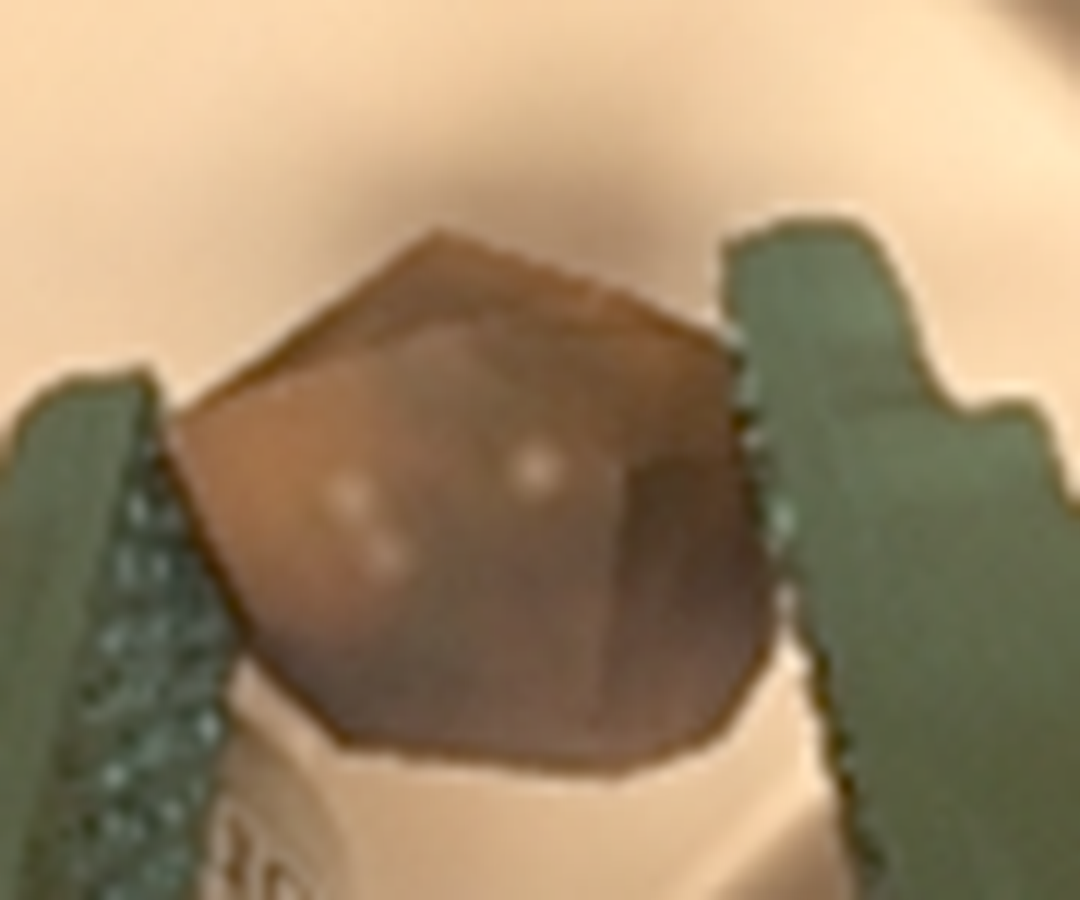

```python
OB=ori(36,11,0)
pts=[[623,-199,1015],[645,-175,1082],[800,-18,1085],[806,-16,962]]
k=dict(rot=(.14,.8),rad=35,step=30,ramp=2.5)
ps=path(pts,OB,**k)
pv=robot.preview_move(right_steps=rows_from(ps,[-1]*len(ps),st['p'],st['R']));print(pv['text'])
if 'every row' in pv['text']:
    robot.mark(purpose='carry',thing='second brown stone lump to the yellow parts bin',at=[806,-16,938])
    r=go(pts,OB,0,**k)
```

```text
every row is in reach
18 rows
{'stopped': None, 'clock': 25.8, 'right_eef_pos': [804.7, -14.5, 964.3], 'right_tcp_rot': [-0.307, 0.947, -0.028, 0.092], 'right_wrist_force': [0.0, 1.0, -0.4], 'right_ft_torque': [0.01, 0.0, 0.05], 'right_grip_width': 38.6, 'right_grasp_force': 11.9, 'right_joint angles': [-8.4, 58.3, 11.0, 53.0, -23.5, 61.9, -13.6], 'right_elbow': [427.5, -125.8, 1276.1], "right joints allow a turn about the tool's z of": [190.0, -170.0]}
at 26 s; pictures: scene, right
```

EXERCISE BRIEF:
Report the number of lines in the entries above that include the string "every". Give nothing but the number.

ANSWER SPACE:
2